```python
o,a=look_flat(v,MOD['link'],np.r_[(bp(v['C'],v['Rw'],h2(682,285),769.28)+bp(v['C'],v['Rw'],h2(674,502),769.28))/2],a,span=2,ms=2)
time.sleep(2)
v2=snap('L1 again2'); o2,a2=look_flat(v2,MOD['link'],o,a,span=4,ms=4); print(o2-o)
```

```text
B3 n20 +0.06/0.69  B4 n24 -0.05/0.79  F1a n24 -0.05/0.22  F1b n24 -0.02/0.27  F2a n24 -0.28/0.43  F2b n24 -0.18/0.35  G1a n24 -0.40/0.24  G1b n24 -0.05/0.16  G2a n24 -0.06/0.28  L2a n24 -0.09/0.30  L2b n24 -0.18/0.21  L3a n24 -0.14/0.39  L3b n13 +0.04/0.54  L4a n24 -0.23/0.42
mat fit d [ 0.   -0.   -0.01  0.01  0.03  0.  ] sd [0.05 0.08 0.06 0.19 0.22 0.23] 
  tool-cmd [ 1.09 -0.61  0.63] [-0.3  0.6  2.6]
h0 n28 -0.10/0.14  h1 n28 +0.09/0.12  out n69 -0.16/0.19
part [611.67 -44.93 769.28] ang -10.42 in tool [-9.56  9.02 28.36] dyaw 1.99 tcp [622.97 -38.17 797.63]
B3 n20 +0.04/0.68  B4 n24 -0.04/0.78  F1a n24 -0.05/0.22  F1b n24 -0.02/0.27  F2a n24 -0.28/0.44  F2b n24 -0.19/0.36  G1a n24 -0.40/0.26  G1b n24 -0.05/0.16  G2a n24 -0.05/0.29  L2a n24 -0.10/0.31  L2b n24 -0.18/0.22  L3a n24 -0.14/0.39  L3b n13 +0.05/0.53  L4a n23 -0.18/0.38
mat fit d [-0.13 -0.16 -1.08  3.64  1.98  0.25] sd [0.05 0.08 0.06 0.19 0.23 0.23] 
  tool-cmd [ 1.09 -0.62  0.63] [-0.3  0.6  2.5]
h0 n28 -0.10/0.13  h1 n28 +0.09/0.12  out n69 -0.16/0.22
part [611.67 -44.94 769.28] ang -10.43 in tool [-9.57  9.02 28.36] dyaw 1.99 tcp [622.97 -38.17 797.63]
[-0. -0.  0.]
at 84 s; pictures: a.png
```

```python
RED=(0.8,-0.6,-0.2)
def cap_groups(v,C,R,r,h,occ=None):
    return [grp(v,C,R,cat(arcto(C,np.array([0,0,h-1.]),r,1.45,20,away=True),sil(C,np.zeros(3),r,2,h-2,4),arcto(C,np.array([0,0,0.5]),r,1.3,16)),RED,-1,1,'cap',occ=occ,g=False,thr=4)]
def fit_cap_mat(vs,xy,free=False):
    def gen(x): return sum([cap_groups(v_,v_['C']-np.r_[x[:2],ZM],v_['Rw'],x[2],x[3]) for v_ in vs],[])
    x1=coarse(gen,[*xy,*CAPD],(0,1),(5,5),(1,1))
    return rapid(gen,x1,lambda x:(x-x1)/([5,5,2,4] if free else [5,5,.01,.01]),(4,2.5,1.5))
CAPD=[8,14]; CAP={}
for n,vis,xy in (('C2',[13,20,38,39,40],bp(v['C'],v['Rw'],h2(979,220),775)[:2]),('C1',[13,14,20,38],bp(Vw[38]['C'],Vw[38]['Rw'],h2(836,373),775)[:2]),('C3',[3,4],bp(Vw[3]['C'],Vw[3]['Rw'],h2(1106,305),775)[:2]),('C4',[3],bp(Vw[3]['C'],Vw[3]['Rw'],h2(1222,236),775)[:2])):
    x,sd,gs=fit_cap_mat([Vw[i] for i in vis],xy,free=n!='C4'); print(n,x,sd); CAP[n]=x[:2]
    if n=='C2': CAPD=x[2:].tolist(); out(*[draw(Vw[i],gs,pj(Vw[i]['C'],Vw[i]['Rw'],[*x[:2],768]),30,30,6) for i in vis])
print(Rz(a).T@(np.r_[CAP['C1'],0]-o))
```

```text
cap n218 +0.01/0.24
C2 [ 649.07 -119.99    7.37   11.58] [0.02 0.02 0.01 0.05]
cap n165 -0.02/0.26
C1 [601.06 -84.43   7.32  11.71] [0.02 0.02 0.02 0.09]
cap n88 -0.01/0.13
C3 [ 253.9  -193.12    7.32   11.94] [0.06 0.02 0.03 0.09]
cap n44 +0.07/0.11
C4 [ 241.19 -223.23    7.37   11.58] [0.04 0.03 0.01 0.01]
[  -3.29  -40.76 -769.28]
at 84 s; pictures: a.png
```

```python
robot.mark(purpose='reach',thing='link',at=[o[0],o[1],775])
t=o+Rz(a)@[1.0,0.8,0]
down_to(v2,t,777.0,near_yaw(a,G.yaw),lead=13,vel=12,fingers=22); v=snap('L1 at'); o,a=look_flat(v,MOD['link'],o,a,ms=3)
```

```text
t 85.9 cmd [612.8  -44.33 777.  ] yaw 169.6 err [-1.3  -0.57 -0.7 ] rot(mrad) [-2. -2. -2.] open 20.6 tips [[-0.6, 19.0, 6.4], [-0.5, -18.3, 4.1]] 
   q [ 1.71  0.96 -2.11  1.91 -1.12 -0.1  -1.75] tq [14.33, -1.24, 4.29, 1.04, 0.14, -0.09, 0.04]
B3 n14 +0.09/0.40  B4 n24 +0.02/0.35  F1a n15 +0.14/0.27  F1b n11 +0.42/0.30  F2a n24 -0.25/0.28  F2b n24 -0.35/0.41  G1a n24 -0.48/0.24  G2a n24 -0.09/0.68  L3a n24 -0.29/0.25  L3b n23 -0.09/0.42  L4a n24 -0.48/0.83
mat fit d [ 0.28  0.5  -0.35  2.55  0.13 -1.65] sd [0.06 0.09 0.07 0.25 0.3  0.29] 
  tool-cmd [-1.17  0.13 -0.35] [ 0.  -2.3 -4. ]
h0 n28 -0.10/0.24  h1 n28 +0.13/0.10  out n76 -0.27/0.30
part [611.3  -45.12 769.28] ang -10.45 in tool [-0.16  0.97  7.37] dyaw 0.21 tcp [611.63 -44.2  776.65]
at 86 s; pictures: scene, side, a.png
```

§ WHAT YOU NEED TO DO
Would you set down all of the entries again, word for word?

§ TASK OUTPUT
```python
o,a=look_flat(v,MOD['link'],np.r_[(bp(v['C'],v['Rw'],h2(682,285),769.28)+bp(v['C'],v['Rw'],h2(674,502),769.28))/2],a,span=2,ms=2)
time.sleep(2)
v2=snap('L1 again2'); o2,a2=look_flat(v2,MOD['link'],o,a,span=4,ms=4); print(o2-o)
```

```text
B3 n20 +0.06/0.69  B4 n24 -0.05/0.79  F1a n24 -0.05/0.22  F1b n24 -0.02/0.27  F2a n24 -0.28/0.43  F2b n24 -0.18/0.35  G1a n24 -0.40/0.24  G1b n24 -0.05/0.16  G2a n24 -0.06/0.28  L2a n24 -0.09/0.30  L2b n24 -0.18/0.21  L3a n24 -0.14/0.39  L3b n13 +0.04/0.54  L4a n24 -0.23/0.42
mat fit d [ 0.   -0.   -0.01  0.01  0.03  0.  ] sd [0.05 0.08 0.06 0.19 0.22 0.23] 
  tool-cmd [ 1.09 -0.61  0.63] [-0.3  0.6  2.6]
h0 n28 -0.10/0.14  h1 n28 +0.09/0.12  out n69 -0.16/0.19
part [611.67 -44.93 769.28] ang -10.42 in tool [-9.56  9.02 28.36] dyaw 1.99 tcp [622.97 -38.17 797.63]
B3 n20 +0.04/0.68  B4 n24 -0.04/0.78  F1a n24 -0.05/0.22  F1b n24 -0.02/0.27  F2a n24 -0.28/0.44  F2b n24 -0.19/0.36  G1a n24 -0.40/0.26  G1b n24 -0.05/0.16  G2a n24 -0.05/0.29  L2a n24 -0.10/0.31  L2b n24 -0.18/0.22  L3a n24 -0.14/0.39  L3b n13 +0.05/0.53  L4a n23 -0.18/0.38
mat fit d [-0.13 -0.16 -1.08  3.64  1.98  0.25] sd [0.05 0.08 0.06 0.19 0.23 0.23] 
  tool-cmd [ 1.09 -0.62  0.63] [-0.3  0.6  2.5]
h0 n28 -0.10/0.13  h1 n28 +0.09/0.12  out n69 -0.16/0.22
part [611.67 -44.94 769.28] ang -10.43 in tool [-9.57  9.02 28.36] dyaw 1.99 tcp [622.97 -38.17 797.63]
[-0. -0.  0.]
at 84 s; pictures: a.png
```

```python
RED=(0.8,-0.6,-0.2)
def cap_groups(v,C,R,r,h,occ=None):
    return [grp(v,C,R,cat(arcto(C,np.array([0,0,h-1.]),r,1.45,20,away=True),sil(C,np.zeros(3),r,2,h-2,4),arcto(C,np.array([0,0,0.5]),r,1.3,16)),RED,-1,1,'cap',occ=occ,g=False,thr=4)]
def fit_cap_mat(vs,xy,free=False):
    def gen(x): return sum([cap_groups(v_,v_['C']-np.r_[x[:2],ZM],v_['Rw'],x[2],x[3]) for v_ in vs],[])
    x1=coarse(gen,[*xy,*CAPD],(0,1),(5,5),(1,1))
    return rapid(gen,x1,lambda x:(x-x1)/([5,5,2,4] if free else [5,5,.01,.01]),(4,2.5,1.5))
CAPD=[8,14]; CAP={}
for n,vis,xy in (('C2',[13,20,38,39,40],bp(v['C'],v['Rw'],h2(979,220),775)[:2]),('C1',[13,14,20,38],bp(Vw[38]['C'],Vw[38]['Rw'],h2(836,373),775)[:2]),('C3',[3,4],bp(Vw[3]['C'],Vw[3]['Rw'],h2(1106,305),775)[:2]),('C4',[3],bp(Vw[3]['C'],Vw[3]['Rw'],h2(1222,236),775)[:2])):
    x,sd,gs=fit_cap_mat([Vw[i] for i in vis],xy,free=n!='C4'); print(n,x,sd); CAP[n]=x[:2]
    if n=='C2': CAPD=x[2:].tolist(); out(*[draw(Vw[i],gs,pj(Vw[i]['C'],Vw[i]['Rw'],[*x[:2],768]),30,30,6) for i in vis])
print(Rz(a).T@(np.r_[CAP['C1'],0]-o))
```

```text
cap n218 +0.01/0.24
C2 [ 649.07 -119.99    7.37   11.58] [0.02 0.02 0.01 0.05]
cap n165 -0.02/0.26
C1 [601.06 -84.43   7.32  11.71] [0.02 0.02 0.02 0.09]
cap n88 -0.01/0.13
C3 [ 253.9  -193.12    7.32   11.94] [0.06 0.02 0.03 0.09]
cap n44 +0.07/0.11
C4 [ 241.19 -223.23    7.37   11.58] [0.04 0.03 0.01 0.01]
[  -3.29  -40.76 -769.28]
at 84 s; pictures: a.png
```

```python
robot.mark(purpose='reach',thing='link',at=[o[0],o[1],775])
t=o+Rz(a)@[1.0,0.8,0]
down_to(v2,t,777.0,near_yaw(a,G.yaw),lead=13,vel=12,fingers=22); v=snap('L1 at'); o,a=look_flat(v,MOD['link'],o,a,ms=3)
```

```text
t 85.9 cmd [612.8  -44.33 777.  ] yaw 169.6 err [-1.3  -0.57 -0.7 ] rot(mrad) [-2. -2. -2.] open 20.6 tips [[-0.6, 19.0, 6.4], [-0.5, -18.3, 4.1]] 
   q [ 1.71  0.96 -2.11  1.91 -1.12 -0.1  -1.75] tq [14.33, -1.24, 4.29, 1.04, 0.14, -0.09, 0.04]
B3 n14 +0.09/0.40  B4 n24 +0.02/0.35  F1a n15 +0.14/0.27  F1b n11 +0.42/0.30  F2a n24 -0.25/0.28  F2b n24 -0.35/0.41  G1a n24 -0.48/0.24  G2a n24 -0.09/0.68  L3a n24 -0.29/0.25  L3b n23 -0.09/0.42  L4a n24 -0.48/0.83
mat fit d [ 0.28  0.5  -0.35  2.55  0.13 -1.65] sd [0.06 0.09 0.07 0.25 0.3  0.29] 
  tool-cmd [-1.17  0.13 -0.35] [ 0.  -2.3 -4. ]
h0 n28 -0.10/0.24  h1 n28 +0.13/0.10  out n76 -0.27/0.30
part [611.3  -45.12 769.28] ang -10.45 in tool [-0.16  0.97  7.37] dyaw 0.21 tcp [611.63 -44.2  776.65]
at 86 s; pictures: scene, side, a.png
```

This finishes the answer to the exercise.